Average Graph Parameters II
[PDF]

ANTE CUSTIC, Simon Fraser University
Algorithms for $2$-median problems on trees with small number of leaves  [PDF]

Given a tree with weights assigned to vertices and lengths to edges, the $p$-median problem on trees is a problem of finding $p$ locations in the tree, so that the sum of weighted distances to the closest location for all vertices is minimized. Optimal solution for $p=1$ is the weighted centroid of a tree, which can be found in $O(n)$ time, while best known bound for $p=2$ is $O(n\log n)$ which is given by Gavish and Sridhar in 1995. In this talk we improve this result when the number of leaves is small, i.e. we present $O(n\log s)$ time algorithm for the $2$-median problem on trees, where $s$ denotes the number of leaves. Furthermore, we give $O(n\log s)$ algorithms for the generalizations of the $2$-median problems on trees, when two medians need to satisfy distance and eccentricity constrains, respectively. This is a joint work with Rashmisnata Acharyya and Binay Bhattacharya.

DONOVAN HARE, Dept. of Math., University of British Columbia, Kelowna, BC
Tools for Constructing and Counting Odd Cycles in Graphs  [PDF]

A graph is $k$-critical if it can be colored in no fewer than $k$ colors and its proper subgraphs can be color in fewer than $k$ colors. The 3-critical graphs are just the odd cycles but for $k\geq 4$ the structure of $k$-critical graphs has no known nice characterization.

In 1984, T.~Gallai asked whether a $k$-critical graph on $n$ vertices contains $n$ distinct $(k-1)$-critical subgraphs (this is Problem 5.9 of T.~Jensen \& B.~Toft's book Graph Coloring Problems''). This talk gives an affirmative answer to Gallai's question restricted to 4-critical graphs by proving they contain at least $\frac{8}{3}n-\frac{29}{3}$ odd cycles. Abbott and Zhou (1993) proved the previous best lower bound: $\sqrt[3]{6n}$.

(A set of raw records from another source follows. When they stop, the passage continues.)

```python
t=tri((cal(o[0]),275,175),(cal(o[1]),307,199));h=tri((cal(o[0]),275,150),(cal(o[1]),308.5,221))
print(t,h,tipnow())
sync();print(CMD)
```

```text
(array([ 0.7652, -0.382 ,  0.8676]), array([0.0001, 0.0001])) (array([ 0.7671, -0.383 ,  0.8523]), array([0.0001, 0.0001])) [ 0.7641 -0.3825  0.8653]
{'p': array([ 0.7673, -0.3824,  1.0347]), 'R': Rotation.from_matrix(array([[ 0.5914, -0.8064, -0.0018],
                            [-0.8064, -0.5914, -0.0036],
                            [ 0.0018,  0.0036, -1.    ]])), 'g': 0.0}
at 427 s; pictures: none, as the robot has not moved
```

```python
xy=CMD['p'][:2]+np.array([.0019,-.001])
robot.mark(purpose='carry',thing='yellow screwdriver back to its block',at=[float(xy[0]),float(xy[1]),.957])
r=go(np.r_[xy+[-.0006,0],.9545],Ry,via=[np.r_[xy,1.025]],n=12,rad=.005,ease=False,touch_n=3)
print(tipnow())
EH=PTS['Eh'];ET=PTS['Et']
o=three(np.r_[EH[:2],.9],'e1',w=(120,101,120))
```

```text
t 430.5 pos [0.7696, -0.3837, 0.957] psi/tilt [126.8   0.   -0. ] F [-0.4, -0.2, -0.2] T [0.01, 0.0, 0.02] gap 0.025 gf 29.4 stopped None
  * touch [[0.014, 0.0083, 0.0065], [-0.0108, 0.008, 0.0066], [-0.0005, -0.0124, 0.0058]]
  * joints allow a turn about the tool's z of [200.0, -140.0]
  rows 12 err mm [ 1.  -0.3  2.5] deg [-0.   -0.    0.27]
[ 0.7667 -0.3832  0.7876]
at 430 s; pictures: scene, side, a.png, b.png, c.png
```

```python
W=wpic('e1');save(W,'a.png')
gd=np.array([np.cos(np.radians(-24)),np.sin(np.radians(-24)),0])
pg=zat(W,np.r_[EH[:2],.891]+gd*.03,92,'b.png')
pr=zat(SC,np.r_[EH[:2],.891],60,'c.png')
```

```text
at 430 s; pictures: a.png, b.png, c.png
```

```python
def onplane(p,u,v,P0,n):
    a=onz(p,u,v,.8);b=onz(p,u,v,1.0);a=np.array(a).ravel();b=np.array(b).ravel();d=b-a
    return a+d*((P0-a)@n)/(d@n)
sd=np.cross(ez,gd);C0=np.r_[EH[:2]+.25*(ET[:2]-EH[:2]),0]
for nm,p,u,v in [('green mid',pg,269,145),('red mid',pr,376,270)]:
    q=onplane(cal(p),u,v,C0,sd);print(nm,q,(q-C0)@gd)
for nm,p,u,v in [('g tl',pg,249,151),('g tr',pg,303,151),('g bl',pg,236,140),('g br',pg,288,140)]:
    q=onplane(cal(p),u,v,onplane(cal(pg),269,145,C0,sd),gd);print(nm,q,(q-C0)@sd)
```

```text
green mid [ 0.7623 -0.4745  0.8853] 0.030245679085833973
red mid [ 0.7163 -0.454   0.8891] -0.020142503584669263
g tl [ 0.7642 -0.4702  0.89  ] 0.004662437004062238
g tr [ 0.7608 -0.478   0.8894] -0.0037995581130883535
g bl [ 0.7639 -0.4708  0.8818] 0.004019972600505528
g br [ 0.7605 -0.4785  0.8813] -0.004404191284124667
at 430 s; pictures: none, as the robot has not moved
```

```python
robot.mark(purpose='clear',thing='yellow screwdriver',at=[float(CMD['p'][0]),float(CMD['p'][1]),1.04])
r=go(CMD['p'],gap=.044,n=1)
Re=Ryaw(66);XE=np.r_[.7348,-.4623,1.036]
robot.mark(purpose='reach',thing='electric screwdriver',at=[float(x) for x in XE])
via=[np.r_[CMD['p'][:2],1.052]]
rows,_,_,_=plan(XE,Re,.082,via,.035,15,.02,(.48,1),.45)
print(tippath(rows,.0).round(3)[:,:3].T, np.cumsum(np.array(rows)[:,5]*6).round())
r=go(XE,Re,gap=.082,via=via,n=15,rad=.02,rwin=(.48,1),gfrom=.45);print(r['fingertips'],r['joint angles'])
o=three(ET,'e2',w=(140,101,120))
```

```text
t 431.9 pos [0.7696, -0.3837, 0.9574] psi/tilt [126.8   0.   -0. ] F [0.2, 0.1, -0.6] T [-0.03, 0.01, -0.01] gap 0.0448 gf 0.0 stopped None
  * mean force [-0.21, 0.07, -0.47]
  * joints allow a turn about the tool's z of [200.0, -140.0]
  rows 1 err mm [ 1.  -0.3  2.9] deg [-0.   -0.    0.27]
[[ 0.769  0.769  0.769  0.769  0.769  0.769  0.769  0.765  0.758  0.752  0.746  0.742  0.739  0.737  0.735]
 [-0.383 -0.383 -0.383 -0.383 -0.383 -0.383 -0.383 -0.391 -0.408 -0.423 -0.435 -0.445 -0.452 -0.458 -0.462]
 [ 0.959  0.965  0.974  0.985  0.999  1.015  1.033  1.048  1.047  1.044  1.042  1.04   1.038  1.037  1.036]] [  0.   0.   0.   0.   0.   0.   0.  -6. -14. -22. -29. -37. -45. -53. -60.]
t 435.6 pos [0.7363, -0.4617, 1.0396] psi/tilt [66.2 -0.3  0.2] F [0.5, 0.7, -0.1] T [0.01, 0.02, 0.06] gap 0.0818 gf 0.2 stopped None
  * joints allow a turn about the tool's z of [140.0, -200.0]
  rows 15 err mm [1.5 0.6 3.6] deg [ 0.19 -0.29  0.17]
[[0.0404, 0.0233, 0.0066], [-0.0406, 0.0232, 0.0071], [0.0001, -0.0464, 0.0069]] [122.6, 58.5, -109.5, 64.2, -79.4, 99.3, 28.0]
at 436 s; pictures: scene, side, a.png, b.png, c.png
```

FADEKEMI JANET OSAYE, University of Johannesburg, South Africa
Average eccentricity, k-packings and k-dominations in graphs  [PDF]

Let $G$ be a connected graph of order $n$. The eccentricity $e_G(v)$ of a vertex,$v$ in $G$ is the distance from $v$ to a vertex farthest from $v$ in $G$. The average eccentricity $avec(G)$ of $G$ is defined as $avec(G)= \frac{1}{n}\sum_{v\in V(G)} e_G(v)$. Given $k\in \mathbb{N}$, a $k$-packing of $G$ is a subset $S\subseteq V(G)$ such that the distance between any two vertices in $S$ is at least $k+1$. The maximum cardinality of a $k$-packing of $G$ is the $k$-packing number $\beta_k(G)$ of $G$. A subset $D\subseteq G$ is a $k$-dominating set of $G$ if each vertex of $G$ is within distance at most $k$ from some vertex in $D$. The minimum cardinality of a $k$-dominating set of $G$ is the $k$-domination number $\gamma_k(G)$ of $G$. In this talk we present old and new bounds on the average eccentricity of $G$ of given order and $k$-packing number or $k$-domination number.

FEIRAN YANG, University of Victoria
$k$-Broadcast domination and $k$-multipacking  [PDF]

Imagine transmitters located at the vertices of a graph $G$. The transmitter at each vertex $v$ broadcasts a signal of integer \emph{strength} $f(v) \geq 0$; a broadcast of positive strength from $v$ is \emph{heard} by all vertices at distance at most $f(v)$ from $v$. If every vertex hears broadcasts from at least $k$ different vertices, then the function $f$ is called a \emph{$k$-dominating broadcast}. The \emph{cost} of a $k$-dominating broadcast is $\sum\limits_{v \in V} f(v)$. The \emph{$k$-broadcast domination number} of $G$, $\gamma_{b_k}(G)$, is the smallest cost of a $k$-dominating broadcast. The 1-broadcast domination number is known as the broadcast domination number, and has been well-studied.

In this talk we will outline the basic theory of $k$-broadcast domination and the dual problem, \emph{$k$-multipacking}, and give a bound on $\gamma_{b_2}(G)$ in terms of the number of vertices of $G$.